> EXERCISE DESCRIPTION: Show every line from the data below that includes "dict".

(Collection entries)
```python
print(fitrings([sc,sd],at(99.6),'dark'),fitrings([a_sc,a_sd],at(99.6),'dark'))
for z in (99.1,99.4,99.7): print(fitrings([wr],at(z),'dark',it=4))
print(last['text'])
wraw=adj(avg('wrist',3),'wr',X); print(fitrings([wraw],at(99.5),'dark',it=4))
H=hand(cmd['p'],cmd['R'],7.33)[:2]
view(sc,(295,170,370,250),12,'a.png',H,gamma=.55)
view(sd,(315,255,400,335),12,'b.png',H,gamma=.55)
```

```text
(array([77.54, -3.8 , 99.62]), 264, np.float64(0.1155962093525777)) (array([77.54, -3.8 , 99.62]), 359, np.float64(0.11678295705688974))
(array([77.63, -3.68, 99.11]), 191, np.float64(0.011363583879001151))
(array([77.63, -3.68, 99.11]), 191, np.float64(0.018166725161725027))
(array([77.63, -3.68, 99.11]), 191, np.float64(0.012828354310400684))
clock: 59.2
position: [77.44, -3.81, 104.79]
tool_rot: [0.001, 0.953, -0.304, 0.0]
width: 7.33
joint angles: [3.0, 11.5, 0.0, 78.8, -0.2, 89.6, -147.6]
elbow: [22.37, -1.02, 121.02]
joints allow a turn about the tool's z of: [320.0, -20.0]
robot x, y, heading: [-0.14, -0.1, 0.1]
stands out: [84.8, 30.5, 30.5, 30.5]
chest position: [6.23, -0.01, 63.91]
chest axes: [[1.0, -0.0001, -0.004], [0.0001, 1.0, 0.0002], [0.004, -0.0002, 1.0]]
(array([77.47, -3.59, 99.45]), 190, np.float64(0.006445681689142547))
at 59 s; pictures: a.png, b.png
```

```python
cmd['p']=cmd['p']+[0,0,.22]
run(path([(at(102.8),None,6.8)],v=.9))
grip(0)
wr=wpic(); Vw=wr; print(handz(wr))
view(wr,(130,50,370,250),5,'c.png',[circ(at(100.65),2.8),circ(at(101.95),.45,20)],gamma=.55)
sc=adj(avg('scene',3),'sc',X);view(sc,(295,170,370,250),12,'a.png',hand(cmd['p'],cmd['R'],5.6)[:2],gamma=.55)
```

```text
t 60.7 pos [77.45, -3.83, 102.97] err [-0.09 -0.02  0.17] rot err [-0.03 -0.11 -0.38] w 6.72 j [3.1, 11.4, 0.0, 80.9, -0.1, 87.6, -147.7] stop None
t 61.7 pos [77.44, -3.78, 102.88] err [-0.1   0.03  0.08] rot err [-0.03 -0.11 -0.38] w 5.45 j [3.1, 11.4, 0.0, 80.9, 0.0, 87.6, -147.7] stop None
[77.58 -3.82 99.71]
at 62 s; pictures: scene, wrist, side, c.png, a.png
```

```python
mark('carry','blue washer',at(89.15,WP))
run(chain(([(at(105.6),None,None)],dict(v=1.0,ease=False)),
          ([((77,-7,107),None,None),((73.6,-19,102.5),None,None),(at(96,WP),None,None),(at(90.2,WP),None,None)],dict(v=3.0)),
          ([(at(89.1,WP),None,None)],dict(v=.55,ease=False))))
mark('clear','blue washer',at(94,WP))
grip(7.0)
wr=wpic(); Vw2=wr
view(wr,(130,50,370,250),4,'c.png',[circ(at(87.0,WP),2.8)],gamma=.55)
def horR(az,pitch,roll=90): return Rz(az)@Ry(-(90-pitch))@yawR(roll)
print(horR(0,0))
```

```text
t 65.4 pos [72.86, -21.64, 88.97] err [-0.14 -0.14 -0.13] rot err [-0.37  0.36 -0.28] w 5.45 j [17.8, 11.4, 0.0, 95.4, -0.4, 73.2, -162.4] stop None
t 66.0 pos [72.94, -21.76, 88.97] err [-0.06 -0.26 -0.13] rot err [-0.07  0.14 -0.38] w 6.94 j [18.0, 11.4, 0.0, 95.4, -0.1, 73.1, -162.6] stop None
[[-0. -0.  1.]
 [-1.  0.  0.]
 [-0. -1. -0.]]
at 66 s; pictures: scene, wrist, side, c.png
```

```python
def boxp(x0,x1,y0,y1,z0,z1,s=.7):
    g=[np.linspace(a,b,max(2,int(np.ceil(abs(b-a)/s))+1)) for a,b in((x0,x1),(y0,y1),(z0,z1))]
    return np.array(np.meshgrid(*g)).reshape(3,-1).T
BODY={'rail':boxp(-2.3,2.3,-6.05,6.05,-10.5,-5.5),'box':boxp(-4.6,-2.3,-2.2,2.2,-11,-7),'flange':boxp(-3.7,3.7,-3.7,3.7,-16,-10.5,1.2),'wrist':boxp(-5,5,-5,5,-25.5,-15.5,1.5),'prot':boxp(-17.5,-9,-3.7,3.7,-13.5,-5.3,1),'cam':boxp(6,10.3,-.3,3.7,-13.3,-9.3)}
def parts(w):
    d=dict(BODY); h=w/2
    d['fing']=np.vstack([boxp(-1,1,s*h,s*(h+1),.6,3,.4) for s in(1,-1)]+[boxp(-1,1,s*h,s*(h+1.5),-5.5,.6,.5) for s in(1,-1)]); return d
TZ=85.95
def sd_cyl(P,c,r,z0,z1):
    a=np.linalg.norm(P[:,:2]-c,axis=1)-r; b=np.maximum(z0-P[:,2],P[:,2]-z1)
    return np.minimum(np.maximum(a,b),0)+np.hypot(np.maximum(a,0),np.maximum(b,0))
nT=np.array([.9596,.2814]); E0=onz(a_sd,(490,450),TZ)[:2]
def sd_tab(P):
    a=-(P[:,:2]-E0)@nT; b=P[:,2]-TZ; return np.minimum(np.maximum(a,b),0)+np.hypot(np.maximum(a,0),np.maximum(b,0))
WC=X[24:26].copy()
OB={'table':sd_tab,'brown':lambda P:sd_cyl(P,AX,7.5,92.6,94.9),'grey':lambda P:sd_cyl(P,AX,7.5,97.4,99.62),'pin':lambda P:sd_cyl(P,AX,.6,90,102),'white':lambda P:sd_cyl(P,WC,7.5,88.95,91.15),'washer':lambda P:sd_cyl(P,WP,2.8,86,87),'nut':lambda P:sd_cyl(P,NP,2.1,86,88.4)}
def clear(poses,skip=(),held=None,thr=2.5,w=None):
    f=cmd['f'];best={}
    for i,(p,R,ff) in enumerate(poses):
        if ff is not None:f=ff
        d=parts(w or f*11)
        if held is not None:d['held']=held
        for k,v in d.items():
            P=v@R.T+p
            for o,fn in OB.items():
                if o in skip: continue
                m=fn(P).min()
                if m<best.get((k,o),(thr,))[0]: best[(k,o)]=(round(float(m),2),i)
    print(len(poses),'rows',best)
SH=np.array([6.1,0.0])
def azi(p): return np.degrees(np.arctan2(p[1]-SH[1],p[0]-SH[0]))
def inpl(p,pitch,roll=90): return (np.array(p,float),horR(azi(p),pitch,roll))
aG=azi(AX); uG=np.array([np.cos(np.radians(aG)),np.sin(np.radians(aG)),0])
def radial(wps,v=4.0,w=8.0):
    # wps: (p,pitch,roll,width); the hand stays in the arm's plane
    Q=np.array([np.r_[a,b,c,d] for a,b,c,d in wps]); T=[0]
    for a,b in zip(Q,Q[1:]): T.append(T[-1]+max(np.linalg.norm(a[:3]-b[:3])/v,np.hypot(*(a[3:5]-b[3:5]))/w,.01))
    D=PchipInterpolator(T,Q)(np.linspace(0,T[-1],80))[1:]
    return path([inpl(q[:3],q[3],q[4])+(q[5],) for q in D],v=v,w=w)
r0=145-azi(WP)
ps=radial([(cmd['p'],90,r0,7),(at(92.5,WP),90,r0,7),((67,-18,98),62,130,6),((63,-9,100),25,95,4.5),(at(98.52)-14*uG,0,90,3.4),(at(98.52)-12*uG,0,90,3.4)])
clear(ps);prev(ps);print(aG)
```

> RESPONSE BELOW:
run(chain(([(at(105.6),None,None)],dict(v=1.0,ease=False)),
          ([((77,-7,107),None,None),((73.6,-19,102.5),None,None),(at(96,WP),None,None),(at(90.2,WP),None,None)],dict(v=3.0)),
          ([(at(89.1,WP),None,None)],dict(v=.55,ease=False))))
    d=dict(BODY); h=w/2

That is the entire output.